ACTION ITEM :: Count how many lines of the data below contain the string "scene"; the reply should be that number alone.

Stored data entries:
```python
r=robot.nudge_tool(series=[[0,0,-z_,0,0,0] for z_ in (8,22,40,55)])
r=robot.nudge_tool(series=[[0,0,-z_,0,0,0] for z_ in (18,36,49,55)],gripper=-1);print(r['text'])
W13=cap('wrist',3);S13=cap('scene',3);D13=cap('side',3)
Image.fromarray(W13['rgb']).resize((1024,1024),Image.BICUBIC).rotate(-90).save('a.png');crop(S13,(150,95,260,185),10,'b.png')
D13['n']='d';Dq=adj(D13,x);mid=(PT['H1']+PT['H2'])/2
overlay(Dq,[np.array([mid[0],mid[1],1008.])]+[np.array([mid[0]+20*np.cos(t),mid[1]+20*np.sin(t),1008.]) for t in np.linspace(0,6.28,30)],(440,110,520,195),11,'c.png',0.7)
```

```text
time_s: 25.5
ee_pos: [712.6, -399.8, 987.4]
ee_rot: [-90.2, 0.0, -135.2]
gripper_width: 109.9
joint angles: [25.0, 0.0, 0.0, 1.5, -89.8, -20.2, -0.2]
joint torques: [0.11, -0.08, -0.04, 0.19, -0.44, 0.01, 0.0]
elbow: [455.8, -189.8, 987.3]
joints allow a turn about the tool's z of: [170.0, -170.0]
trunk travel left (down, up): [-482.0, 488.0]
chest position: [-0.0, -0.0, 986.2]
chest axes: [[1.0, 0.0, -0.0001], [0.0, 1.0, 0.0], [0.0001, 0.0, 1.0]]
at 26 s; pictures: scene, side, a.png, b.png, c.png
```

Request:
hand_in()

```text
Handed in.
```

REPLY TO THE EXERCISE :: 2